Submit your comments, identified by Docket ID No. R08-OAR-2004-CO-0005, by one of the following methods:
- Federal eRulemaking Portal: http://www.regulations.gov. Follow the on-line instructions for submitting comments.
- Agency Web site: http://docket.epa.gov/rmepub/index.jsp. Regional Materials in EDOCKET (RME), EPA's electronic public docket and comment system for regional actions, is EPA's preferred method for receiving comments. Follow the on-line instructions for submitting comments.
- E-mail: email@example.com and firstname.lastname@example.org.
- Fax: (303) 312-6064 (please alert the individual listed in the FOR FURTHER INFORMATION CONTACT if you are faxing comments).
- Mail: Richard R. Long, Director, Air and Radiation Program, Environmental Protection Agency (EPA), Region 8, Mailcode 8P-AR, 999 18th Street, Suite 300, Denver, Colorado 80202-2466.
- Hand Delivery: Richard R. Long, Director, Air and Radiation Program, Environmental Protection Agency (EPA), Region 8, Mailcode 8P-AR, 999 18th Street, Suite 300, Denver, Colorado 80202-2466. Such deliveries are only accepted Monday through Friday, 8 a.m. to 4:55 p.m., excluding Federal holidays. Special arrangements should be made for deliveries of boxed information.

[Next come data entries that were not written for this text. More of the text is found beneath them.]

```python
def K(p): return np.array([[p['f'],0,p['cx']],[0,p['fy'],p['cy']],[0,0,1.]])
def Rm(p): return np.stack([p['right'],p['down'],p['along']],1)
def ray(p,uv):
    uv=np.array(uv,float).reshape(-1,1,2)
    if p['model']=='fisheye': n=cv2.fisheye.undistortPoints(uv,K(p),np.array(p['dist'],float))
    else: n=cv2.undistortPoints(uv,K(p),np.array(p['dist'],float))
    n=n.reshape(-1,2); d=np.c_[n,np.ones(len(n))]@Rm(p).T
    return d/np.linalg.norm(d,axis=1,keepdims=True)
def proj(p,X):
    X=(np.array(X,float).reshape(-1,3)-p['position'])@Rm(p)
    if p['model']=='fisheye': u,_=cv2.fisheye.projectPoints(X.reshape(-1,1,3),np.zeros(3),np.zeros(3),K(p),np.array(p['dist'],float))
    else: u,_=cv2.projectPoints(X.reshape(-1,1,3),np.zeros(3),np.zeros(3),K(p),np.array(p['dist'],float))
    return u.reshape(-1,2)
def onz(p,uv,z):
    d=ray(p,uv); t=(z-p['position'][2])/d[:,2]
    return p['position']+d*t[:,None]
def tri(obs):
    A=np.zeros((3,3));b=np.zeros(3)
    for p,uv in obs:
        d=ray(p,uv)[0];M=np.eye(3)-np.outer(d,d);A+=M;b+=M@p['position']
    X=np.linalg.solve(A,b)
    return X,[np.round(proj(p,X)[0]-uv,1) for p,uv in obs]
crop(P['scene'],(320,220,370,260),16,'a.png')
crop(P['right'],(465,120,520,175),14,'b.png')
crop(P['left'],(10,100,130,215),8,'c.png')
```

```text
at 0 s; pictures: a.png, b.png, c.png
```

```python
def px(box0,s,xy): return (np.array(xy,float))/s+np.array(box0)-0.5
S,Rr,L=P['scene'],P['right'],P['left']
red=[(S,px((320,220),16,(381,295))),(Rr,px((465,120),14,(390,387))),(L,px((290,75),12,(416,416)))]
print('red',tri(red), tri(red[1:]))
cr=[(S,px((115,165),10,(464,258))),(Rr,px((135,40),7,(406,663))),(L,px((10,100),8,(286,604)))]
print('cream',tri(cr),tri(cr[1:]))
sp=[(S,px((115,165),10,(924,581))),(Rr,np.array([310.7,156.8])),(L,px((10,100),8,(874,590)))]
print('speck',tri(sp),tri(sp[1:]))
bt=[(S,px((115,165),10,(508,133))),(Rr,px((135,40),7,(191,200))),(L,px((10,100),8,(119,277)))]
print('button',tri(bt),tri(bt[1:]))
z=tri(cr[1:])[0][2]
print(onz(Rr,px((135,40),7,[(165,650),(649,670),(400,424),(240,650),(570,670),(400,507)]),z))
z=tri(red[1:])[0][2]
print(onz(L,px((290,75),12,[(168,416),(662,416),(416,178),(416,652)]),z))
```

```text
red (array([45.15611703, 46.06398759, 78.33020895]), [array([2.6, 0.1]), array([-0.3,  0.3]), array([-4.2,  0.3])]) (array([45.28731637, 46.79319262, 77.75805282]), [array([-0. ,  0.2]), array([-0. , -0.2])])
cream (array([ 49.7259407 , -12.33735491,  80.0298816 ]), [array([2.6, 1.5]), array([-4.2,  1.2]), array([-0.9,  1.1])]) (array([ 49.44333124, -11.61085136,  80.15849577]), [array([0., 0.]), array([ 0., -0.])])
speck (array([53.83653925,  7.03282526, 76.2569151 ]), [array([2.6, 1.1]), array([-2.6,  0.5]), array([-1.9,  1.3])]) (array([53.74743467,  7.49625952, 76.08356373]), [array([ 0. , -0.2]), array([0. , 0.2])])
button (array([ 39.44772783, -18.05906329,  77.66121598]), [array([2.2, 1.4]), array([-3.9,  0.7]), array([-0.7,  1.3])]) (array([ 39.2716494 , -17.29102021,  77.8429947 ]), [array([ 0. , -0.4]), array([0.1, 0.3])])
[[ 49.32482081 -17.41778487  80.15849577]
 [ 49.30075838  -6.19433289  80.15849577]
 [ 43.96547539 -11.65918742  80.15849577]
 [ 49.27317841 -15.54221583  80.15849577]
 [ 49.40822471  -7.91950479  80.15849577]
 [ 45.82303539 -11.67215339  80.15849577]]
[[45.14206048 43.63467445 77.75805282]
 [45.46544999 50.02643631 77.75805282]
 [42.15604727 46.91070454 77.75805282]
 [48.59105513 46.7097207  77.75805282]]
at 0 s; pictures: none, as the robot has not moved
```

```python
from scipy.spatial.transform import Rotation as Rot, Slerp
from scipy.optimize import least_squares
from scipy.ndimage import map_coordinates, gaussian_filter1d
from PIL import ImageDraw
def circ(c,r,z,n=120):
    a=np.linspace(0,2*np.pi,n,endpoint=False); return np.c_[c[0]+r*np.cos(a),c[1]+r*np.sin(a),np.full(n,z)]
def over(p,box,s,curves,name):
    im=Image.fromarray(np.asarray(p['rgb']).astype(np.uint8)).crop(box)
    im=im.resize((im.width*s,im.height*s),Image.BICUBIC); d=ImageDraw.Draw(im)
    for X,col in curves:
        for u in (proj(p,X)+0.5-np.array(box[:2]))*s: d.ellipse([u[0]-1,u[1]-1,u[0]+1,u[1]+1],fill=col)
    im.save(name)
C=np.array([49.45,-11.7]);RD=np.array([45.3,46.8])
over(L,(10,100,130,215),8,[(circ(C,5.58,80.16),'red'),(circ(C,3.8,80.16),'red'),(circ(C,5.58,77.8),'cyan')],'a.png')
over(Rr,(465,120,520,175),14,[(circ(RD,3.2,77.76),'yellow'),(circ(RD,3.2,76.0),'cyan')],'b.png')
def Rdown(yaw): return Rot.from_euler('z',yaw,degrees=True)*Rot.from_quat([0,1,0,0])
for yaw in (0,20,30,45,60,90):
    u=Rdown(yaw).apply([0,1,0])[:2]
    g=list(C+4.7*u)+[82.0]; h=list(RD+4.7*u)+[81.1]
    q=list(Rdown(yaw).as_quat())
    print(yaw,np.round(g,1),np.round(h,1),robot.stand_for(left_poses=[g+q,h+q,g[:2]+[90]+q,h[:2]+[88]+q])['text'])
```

Instructions: Direct your comments to Docket ID No. R08-OAR-2004-CO-0005. EPA's policy is that all comments received will be included in the public docket without change and may be made available at http://docket.epa.gov/rmepub/index.jsp, including any personal information provided, unless the comment includes information claimed to be Confidential Business Information (CBI) or other information whose disclosure is restricted by statute. Do no submit information that you consider to be CBI or otherwise protected through EDOCKET, regulations.gov, or e-mail. The EPA's Regional Materials in EDOCKET and Federal regulations.gov Web site are “anonymous access” systems, which means EPA will not know your identity or contact information unless you provide it in the body of your comment. If you send an e-mail comment directly to EPA, without going through EDOCKET or regulations.gov, your e-mail address will be automatically captured and included as part of the comment that is placed in the public docket and made available on the Internet. If you submit an electronic comment, EPA recommends that you include your name and other contact information in the body of your comment and with any disk of CD-ROM you submit. If EPA cannot read your comment due to technical difficulties and cannot contact you for clarification, EPA may not be able to consider your comment. Electronic files should avoid the use of special characters, any form of encryption, and be free of any defects or viruses. For additional information about EPA's public docket visit EDOCKET online or see the Federal Register of May 31, 2002 (67 FR 38102). For additional instructions on submitting comments, go to Section I. General Information of the SUPPLEMENTARY INFORMATION section of this document.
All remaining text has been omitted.